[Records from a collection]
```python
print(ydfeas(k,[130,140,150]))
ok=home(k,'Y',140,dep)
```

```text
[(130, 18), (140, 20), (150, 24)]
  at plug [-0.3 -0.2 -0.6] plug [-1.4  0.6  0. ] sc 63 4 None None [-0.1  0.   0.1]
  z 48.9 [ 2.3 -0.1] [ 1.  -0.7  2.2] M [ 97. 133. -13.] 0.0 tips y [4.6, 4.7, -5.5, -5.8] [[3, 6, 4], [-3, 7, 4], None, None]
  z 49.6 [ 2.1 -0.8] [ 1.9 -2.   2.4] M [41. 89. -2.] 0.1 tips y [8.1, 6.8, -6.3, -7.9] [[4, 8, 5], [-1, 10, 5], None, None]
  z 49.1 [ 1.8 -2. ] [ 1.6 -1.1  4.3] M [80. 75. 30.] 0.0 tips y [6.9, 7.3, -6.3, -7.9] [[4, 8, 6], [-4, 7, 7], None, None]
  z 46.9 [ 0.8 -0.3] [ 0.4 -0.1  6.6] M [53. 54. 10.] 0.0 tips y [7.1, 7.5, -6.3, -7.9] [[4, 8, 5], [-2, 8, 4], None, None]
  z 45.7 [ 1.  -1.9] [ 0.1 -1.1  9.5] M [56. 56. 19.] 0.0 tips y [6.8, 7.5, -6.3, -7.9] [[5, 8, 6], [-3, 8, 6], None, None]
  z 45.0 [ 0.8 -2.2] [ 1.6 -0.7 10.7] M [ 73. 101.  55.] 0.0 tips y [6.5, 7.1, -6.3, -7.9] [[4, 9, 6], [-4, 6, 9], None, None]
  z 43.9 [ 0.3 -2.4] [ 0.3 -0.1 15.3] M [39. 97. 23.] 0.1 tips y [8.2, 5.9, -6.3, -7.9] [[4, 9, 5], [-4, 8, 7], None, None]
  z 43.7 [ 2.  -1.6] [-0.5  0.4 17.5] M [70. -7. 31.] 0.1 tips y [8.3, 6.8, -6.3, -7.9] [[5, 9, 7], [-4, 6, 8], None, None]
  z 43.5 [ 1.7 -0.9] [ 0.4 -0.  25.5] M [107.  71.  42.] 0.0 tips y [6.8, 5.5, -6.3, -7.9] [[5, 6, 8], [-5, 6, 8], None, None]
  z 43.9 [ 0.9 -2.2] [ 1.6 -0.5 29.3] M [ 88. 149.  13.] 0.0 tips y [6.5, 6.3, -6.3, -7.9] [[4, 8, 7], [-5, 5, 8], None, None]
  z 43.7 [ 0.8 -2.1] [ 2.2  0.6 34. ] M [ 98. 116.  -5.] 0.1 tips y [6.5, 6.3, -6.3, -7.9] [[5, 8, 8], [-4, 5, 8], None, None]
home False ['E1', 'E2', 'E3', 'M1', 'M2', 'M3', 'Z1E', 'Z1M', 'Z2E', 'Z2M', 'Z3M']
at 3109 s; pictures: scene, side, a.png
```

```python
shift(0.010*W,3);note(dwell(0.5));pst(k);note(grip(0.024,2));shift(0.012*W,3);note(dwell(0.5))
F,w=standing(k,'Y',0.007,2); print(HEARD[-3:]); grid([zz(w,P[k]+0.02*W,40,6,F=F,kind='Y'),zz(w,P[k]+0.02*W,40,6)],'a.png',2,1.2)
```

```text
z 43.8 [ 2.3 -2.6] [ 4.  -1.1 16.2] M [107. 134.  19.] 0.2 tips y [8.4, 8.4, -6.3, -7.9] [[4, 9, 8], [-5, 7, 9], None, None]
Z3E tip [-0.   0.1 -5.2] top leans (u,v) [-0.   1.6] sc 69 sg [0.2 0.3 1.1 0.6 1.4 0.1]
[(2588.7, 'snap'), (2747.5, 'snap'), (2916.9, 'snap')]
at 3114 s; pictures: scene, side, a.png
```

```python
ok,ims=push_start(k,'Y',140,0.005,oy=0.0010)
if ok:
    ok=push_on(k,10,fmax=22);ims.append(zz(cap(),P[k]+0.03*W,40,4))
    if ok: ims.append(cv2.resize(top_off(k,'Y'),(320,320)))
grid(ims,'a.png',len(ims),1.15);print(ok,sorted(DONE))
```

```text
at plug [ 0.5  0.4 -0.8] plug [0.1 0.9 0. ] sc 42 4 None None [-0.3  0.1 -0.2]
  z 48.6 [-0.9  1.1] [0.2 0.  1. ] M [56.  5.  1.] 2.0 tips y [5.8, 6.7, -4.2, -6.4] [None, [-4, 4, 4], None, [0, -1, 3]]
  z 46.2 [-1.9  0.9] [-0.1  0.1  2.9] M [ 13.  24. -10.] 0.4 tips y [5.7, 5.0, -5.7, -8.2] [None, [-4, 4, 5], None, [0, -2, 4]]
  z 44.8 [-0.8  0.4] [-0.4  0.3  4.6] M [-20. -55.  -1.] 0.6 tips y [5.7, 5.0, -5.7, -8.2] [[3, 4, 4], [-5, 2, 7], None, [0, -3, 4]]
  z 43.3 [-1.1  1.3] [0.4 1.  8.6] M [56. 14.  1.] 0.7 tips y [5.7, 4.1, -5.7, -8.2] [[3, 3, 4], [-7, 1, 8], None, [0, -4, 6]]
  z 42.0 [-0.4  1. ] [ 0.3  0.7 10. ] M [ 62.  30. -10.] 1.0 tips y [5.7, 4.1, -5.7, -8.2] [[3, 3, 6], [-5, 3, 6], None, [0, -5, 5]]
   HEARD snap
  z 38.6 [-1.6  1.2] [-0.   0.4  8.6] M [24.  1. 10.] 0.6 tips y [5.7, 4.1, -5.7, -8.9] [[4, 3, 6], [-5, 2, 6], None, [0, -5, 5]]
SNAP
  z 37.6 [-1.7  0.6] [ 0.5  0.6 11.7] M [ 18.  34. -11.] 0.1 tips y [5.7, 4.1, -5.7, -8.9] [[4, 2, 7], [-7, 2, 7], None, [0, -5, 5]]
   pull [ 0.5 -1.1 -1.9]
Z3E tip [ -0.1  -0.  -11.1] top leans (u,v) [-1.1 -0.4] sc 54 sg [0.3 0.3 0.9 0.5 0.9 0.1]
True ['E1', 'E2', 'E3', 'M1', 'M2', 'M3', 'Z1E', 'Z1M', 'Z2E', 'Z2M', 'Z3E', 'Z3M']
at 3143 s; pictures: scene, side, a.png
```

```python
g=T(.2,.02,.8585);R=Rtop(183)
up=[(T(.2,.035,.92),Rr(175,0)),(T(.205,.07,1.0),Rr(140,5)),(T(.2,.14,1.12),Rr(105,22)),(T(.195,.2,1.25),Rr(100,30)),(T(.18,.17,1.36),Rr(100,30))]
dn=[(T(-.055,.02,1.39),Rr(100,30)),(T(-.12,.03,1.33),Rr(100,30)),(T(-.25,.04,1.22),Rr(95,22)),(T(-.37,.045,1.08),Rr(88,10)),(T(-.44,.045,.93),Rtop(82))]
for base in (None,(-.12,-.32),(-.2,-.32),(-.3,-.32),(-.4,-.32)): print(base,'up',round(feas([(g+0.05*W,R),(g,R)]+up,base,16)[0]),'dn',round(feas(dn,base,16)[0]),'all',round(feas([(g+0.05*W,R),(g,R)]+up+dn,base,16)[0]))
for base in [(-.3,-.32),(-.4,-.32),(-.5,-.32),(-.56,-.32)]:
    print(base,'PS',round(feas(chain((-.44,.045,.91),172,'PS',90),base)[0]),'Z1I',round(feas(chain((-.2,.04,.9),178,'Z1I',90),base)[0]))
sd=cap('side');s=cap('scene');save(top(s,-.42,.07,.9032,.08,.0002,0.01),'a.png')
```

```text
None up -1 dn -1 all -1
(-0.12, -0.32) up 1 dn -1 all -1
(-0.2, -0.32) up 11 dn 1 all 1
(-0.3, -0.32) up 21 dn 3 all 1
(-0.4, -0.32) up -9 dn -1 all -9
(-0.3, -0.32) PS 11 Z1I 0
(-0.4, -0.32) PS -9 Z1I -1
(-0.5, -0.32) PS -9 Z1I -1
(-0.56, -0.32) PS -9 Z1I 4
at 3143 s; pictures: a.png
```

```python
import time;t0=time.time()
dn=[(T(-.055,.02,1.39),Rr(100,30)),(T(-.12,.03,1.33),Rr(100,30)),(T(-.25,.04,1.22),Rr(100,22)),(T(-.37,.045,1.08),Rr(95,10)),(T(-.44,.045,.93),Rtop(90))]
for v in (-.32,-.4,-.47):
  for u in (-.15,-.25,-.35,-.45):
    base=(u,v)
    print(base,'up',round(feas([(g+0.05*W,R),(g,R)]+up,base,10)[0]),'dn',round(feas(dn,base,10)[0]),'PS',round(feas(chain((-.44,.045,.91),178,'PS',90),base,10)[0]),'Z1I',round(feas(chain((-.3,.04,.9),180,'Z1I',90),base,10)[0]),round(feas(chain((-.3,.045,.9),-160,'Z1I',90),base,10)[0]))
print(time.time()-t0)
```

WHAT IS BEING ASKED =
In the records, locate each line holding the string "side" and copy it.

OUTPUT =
at 3109 s; pictures: scene, side, a.png
at 3114 s; pictures: scene, side, a.png
at 3143 s; pictures: scene, side, a.png
sd=cap('side');s=cap('scene');save(top(s,-.42,.07,.9032,.08,.0002,0.01),'a.png')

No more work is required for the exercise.